The Gold price fell to its lowest level since 2010 this week after the U.S. central bank announced it would end its stimulus program. While this didn't really come as a surprise, it gave investors confidence that the central bank has the situation well under control. The lack of high inflation and the strong dollar makes gold less attractive, with the result that the price has been under pressure for some time. The fact that the US economy is now growing again at an annual rate of 3.5% is further weighing on the gold price.
At the time of writing, gold is at $1,172 per troy ounce, which is below the support level that has been tested three times in the past two years. For technical analysts, this is a very negative signal. If the price of the precious metal fails to move above the support level at around $1,180 soon, the price could fall much further.

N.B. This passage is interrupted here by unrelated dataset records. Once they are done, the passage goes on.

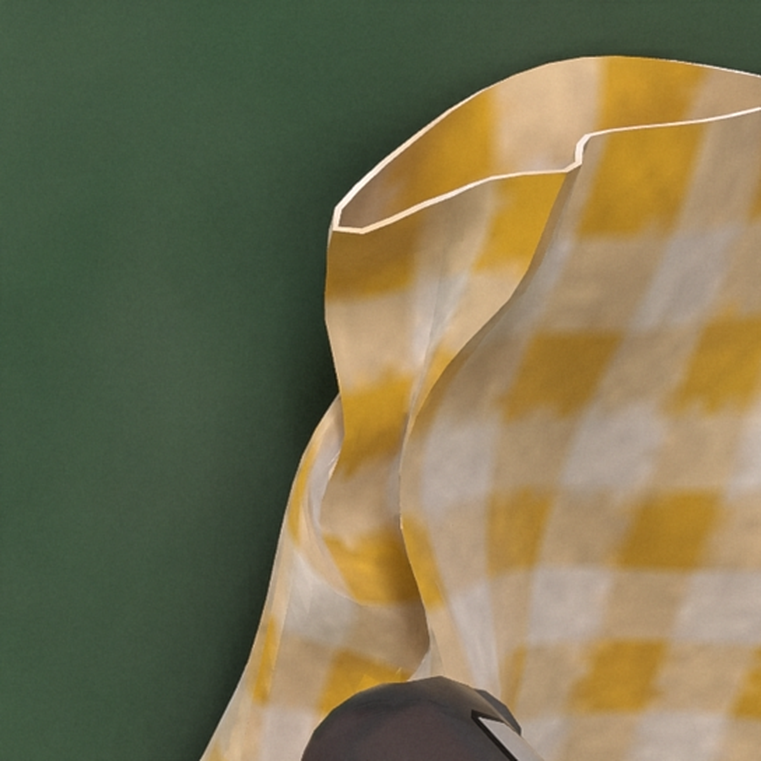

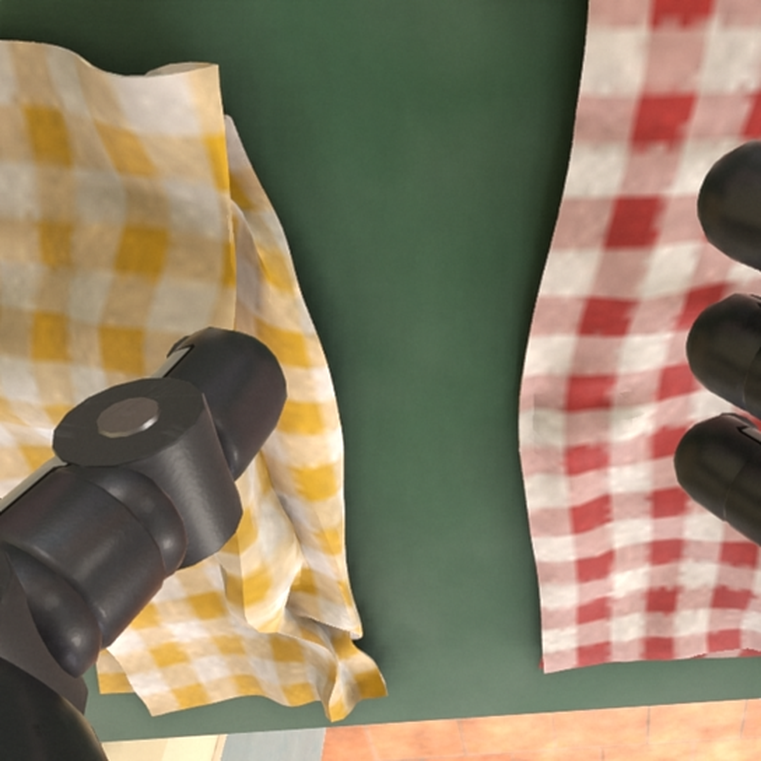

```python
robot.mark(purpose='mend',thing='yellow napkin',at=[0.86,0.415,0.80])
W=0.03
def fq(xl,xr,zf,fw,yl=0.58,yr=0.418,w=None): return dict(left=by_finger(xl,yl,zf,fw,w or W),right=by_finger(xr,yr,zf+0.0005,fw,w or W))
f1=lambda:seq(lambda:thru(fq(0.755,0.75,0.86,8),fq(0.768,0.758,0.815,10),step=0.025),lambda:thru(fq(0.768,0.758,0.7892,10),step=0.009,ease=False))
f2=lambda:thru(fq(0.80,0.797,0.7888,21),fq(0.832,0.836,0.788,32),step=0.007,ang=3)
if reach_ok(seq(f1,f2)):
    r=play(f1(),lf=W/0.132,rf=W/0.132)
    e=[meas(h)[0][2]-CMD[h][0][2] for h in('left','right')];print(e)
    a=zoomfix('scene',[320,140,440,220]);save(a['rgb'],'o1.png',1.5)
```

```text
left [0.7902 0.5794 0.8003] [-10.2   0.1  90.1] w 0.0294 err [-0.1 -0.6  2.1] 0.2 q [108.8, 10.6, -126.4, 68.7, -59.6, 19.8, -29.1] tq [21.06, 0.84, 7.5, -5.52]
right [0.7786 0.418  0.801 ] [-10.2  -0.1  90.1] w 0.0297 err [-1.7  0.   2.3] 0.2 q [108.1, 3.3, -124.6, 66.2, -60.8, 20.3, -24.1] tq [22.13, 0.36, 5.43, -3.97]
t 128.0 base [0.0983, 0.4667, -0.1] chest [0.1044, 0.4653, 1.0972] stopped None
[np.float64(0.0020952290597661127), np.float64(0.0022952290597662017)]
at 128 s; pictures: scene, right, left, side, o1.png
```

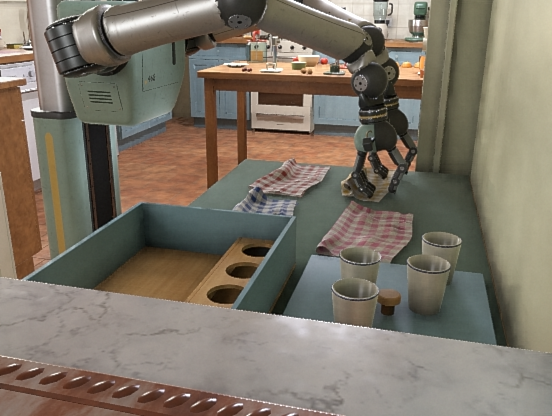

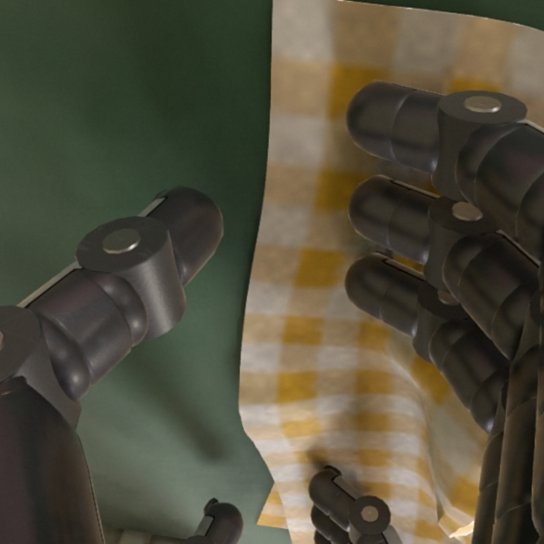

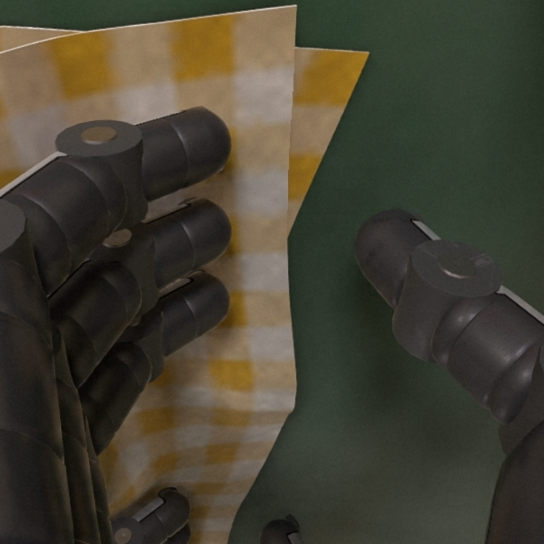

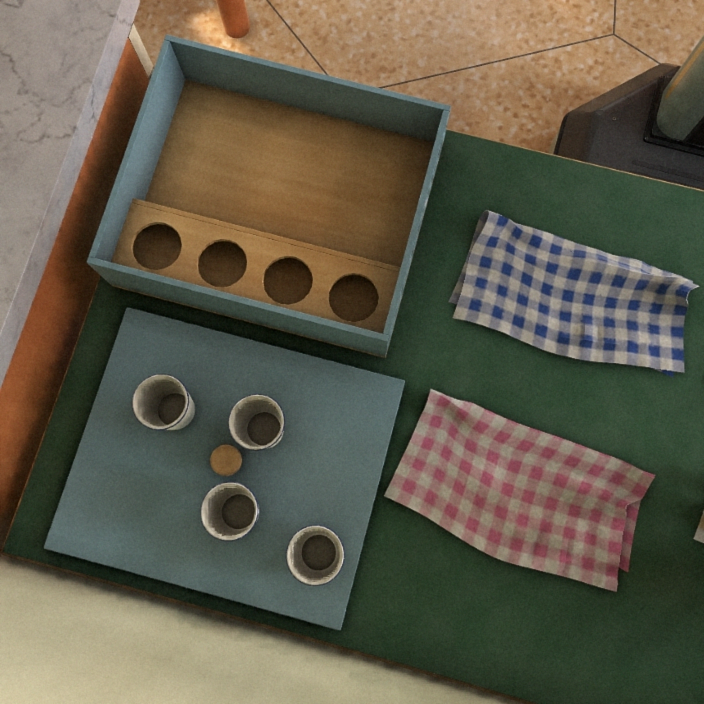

In euros, the gold price currently stands at €933 per troy ounce, the lowest price since June. Since the beginning of this year, the precious metal in euro terms is still up almost 9%, a gain that can be attributed entirely to the weakening of the euro against the dollar.
Gold price in dollars drops to lowest level since 2010 (Source: Goldprice.org)

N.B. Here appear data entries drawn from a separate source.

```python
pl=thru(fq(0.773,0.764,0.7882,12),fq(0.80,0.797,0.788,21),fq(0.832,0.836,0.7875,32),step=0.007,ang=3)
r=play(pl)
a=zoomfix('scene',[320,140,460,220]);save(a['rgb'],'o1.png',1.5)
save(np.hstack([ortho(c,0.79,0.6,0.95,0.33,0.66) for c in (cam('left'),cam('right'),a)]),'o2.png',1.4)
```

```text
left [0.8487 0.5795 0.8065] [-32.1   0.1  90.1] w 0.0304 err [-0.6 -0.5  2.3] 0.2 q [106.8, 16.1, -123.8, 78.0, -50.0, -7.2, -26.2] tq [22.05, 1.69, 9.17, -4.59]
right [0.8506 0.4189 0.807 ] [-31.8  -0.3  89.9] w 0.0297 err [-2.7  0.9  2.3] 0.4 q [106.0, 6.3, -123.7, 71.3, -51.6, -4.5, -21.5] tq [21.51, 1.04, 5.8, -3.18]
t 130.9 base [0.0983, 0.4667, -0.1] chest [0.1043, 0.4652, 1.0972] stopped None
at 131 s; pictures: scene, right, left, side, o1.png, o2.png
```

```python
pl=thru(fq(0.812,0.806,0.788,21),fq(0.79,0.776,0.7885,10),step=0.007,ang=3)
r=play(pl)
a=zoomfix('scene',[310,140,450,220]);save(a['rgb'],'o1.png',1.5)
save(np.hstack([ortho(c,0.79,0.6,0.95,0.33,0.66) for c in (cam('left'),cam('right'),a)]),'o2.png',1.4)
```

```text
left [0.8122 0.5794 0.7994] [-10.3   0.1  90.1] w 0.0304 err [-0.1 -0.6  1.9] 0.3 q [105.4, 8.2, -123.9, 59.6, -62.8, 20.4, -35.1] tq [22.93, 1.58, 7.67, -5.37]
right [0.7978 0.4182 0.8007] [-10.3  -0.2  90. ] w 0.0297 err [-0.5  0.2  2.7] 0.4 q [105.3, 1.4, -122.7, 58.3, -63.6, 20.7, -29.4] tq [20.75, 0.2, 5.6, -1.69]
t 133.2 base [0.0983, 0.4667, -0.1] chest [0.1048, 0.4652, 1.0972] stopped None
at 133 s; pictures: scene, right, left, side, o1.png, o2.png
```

The picture doesn't look so favorable for silver either. The Silver Price fell 4.81% on Thursday and fell another 1.78% on Friday. The price for a troy ounce of silver is currently $16.10, the lowest level since February 2010. As a safe haven, silver is also suffering from the stronger dollar, positive sentiment in the stock market and the absence of high inflation.
Silver is also relatively low in euros, the price for a kilo is €412 at the time of writing. In two years' time, the price of silver has halved, because in October 2012 people were still paying more than €800 for a kilo of silver. The silver price in euros has not been as low as it is now since March 2010.

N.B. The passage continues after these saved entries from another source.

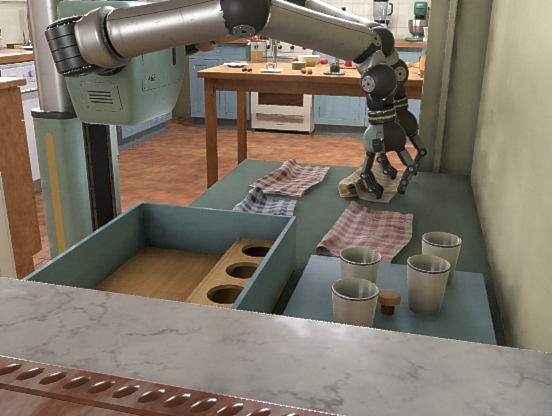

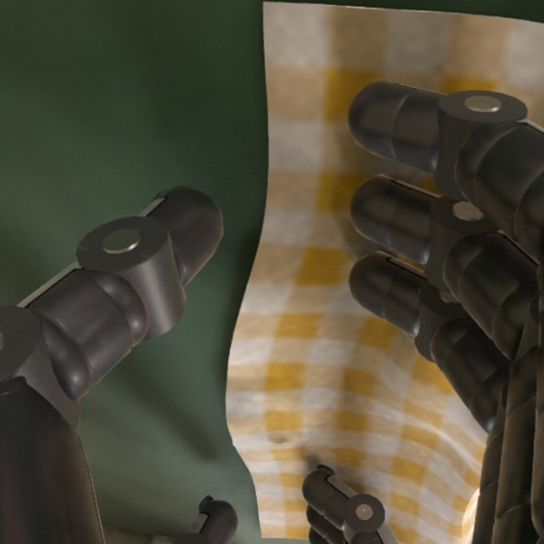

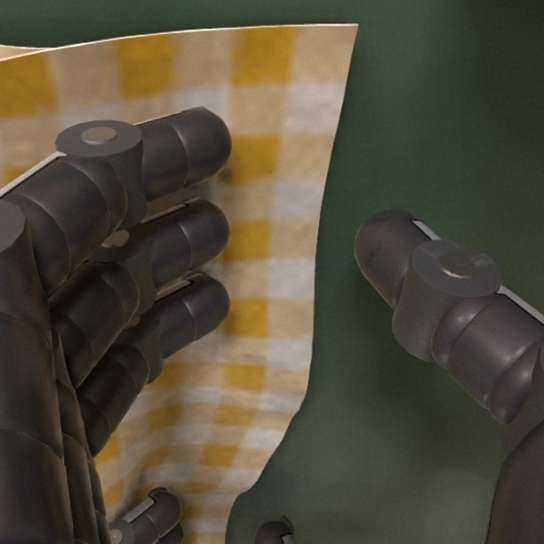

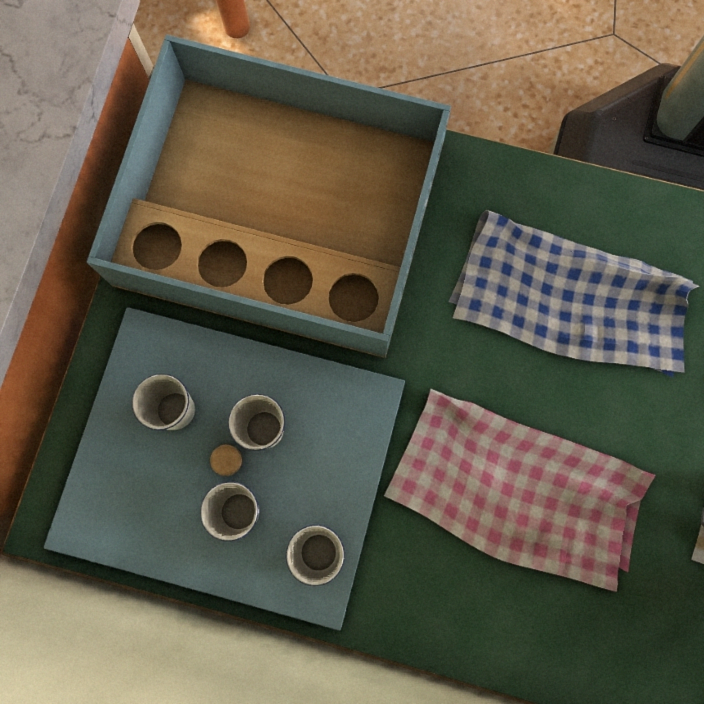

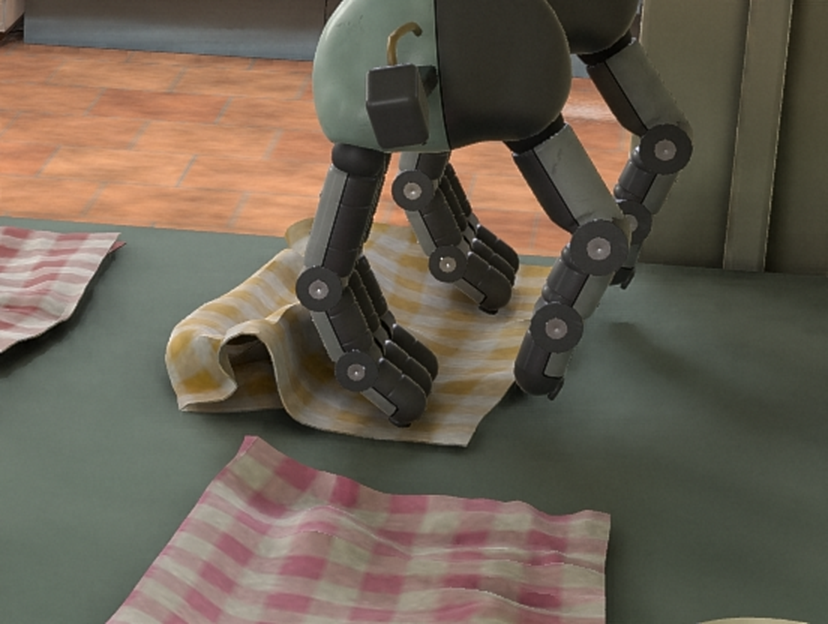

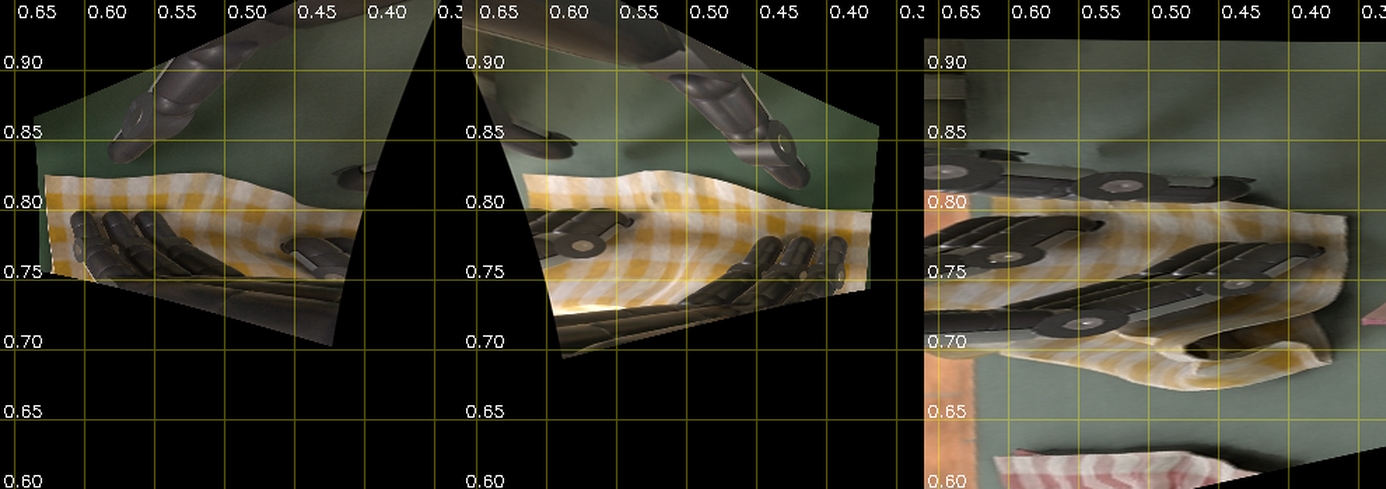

The low oil price also has a downward effect on the prices of gold and silver. Société Générale's commodities expert Michael Haigh told Bloomberg that lower energy prices have a downward effect on inflation, which in turn is negative for precious metals.
According to Jeffrey Currie of Goldman Sachs, the price of gold could fall to $1,050 per troy ounce. According to him, that level can still be reached by the end of this year. Earlier this year, geopolitical developments in Ukraine and the Middle East caused the gold price to rise, but that increase turned out to be short-lived.